America in 1860 was an oligarchy, controlled by a minority of a minority.

Slave Power was unassailable. You couldn’t even discuss it in Congress, which had a standing rule that resolutions dealing with slavery were automatically shelved. The Supreme Court reinforced the power of the peculiar institution by forcing Northerners to cooperate with slave catchers. Enslaved people, despite living in this country for centuries, were not people, according to the Court; they were property.

With the power of the federal government behind them, slave owners talked of expanding slavery across the country and beyond – even to Cuba and Mexico.

To be an abolitionist meant dodging mobs of Democrats who tarred and feathered anti-slavery speakers. Newspapers who criticized slavery, even in the most oblique terms, were destroyed, with their printing presses tossed into the river.

The Wide Awakes stood up to the mobocracy. Founded in March of 1860 by five law clerks, some of them too young to vote, this was a youth movement that confronted Slave Power and elected Abraham Lincoln.

Jon Grinspan tells their story in Wide Awake.

Dressed in black cloaks and carrying whale-oil torches, they marched under their “open eye” banner symbolizing their political awakening to the threat of slavery.

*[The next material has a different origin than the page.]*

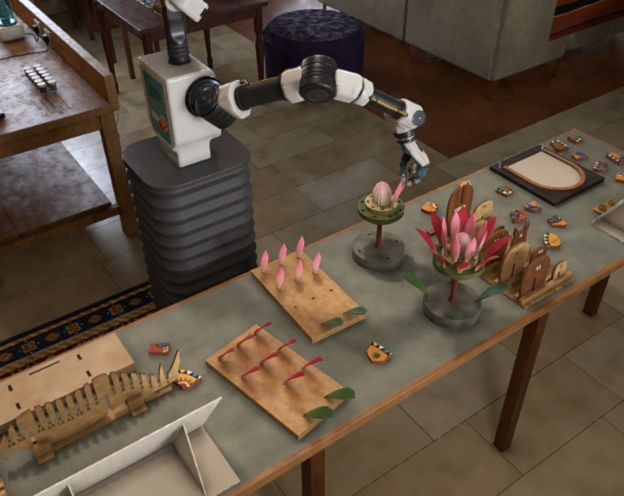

They were a popular sensation that spread across the North, a marching group, as they were called back then, that protected Republican speakers during a violent election year.

The elite class that ruled the country dismissed these Wide Awakes as so much theater; young people play-acting in the streets with their costumes, organized chants and military precision.

Theater matters. I’ve seen it in DC, with pro-Palestinian protesters staging mock scenes from Gaza; the pro-Putin right-left crazy town of Rage Against the War Machine; and even my experience as Red Bike Guy heckling the Patriot Front.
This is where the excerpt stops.